И что же останется? Почти что ничего!
А наши, слышно, намяли им немного бока на Сане и снова перешли через него. А то уж тут у нас даже слухи пошли нехорошие; хотя мы слухам и не придаем значения, но все-таки — неприятно сидеть на дальнем фланге и бояться за центр.
Теперь становится ясным, что если уж такие бои, как теперь под Варшавой, идут и на Сане, не могут решить кампании, то без сомнения — война затянется minimum до весны. А мои глаза все хуже. Неужели перестану быть годным здесь и придется уезжать… А вдруг наши снова пойдут в Венгрии, где я еще не бывал! Брошу писать, больно глазам.

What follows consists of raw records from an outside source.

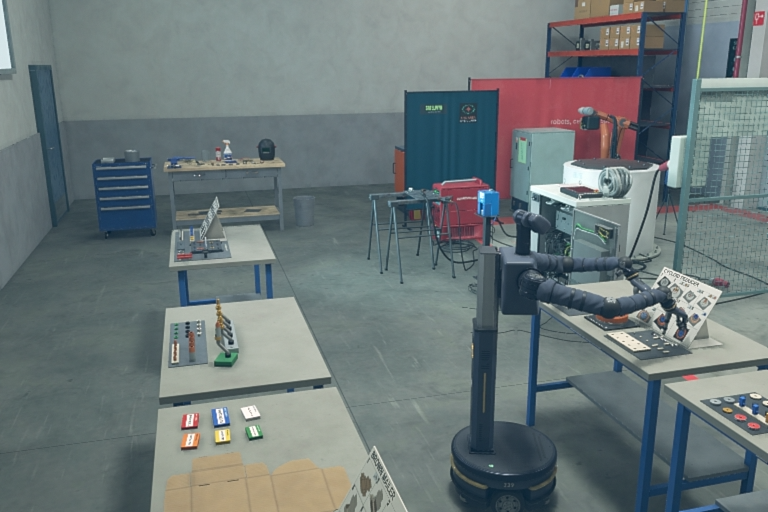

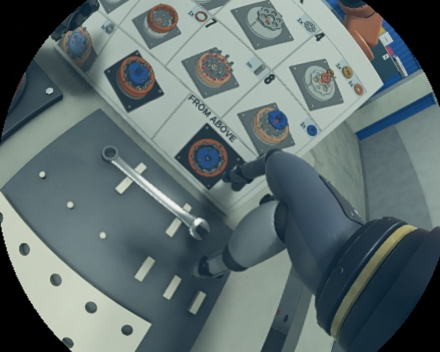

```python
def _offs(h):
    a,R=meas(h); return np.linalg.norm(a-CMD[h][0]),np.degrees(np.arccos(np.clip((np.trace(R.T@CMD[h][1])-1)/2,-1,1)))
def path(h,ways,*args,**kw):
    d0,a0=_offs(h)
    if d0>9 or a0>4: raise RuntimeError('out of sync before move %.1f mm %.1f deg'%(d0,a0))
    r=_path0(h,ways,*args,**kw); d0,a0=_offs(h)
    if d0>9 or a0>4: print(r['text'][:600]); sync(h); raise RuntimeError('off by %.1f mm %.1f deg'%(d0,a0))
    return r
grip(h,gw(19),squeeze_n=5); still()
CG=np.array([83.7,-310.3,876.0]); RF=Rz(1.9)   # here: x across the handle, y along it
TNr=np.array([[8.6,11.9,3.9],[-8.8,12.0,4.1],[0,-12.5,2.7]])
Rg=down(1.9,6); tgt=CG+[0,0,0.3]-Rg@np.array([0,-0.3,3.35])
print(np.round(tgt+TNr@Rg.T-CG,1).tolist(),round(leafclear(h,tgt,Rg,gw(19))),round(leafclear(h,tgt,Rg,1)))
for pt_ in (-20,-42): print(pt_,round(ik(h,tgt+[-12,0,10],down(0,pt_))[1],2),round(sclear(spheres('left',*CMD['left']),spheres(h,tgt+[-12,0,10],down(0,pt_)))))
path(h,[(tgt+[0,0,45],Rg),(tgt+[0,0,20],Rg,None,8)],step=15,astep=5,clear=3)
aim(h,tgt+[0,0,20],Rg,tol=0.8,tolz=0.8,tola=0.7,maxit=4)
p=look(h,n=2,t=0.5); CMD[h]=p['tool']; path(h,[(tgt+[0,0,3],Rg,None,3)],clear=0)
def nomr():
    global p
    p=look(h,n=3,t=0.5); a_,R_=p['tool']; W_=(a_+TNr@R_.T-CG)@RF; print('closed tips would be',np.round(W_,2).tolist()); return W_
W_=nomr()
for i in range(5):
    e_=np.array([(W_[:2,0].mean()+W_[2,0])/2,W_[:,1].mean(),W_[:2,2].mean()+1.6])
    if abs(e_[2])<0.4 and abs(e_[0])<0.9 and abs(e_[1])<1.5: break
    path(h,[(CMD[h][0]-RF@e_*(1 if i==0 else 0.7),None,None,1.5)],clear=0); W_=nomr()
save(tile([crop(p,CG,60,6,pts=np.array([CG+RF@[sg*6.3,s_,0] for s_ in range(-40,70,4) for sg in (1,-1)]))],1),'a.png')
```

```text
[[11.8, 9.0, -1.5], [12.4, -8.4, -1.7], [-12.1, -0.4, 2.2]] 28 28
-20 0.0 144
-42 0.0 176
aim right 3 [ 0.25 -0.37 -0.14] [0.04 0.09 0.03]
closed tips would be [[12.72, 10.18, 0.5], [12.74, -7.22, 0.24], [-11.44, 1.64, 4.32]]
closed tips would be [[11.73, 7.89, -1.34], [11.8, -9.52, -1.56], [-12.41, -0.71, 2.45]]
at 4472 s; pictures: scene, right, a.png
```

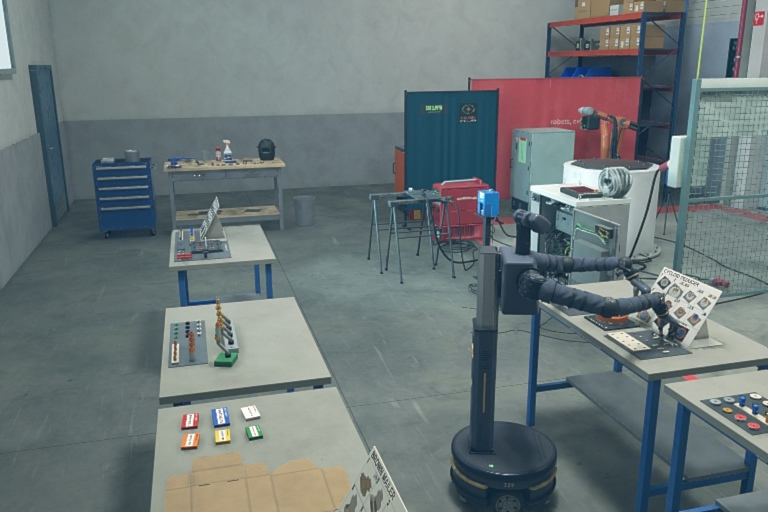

Все время мелкие делишки. Правда, теперь нас похлестывать стали и артиллерийским огнем, но все же конного дела не предвидится. Ведем теперь и разведку по очереди сотен. Так как офицеров мало, то приходится одному и тому же быть за всех: и в разведку ходить, и сотней заправлять, и в сторожевке сидеть и… даже отчетность вести бумажную, как это ни странно звучит здесь, в мире, очень далеком от бумажного. Ничего не поделаешь! Государство — это машина. И в ней, в машине этой громоздкой — еще миллионы машинок заведены и в ход пущены… Этим тиканьем все мы держимся.
Сегодня привели ко мне в сторожевке какого-то нелепого австрияка. В чем дело? Мне со смехом докладывают конвоиры в черкесках, что вот, вашброд, к нам проситься пришел! Что?! Да, правда, вот он обскажет, он по-поляцки бает.
— Кто вы такой?
— Кадет.
— Как кадет?
Оказывается, он доброволец, выпускной кадет. Несет обязанности офицера.
— Что ж вы здесь делаете? Зачем пришли?
— Где у вас тут плен? — в ответ.
— Что?!
— Плен… плен… — бормочет, ласково улыбаясь, худощавый и какой-то болезненный на вид парень.
Чудак, оказывается, намерзся, наголодался и устал в разведке.
Затем как-то умудрился потерять своих и с отчаяния решил пойти к нам.
— Здесь тепло… Кормят… «Хляба» — есть… Я русин…
Я прямо-таки поразился. И жаль мне его стало, этого птенца. Притащил его к себе в землянку. Чаем горячим отпоил, накормил, чем мог.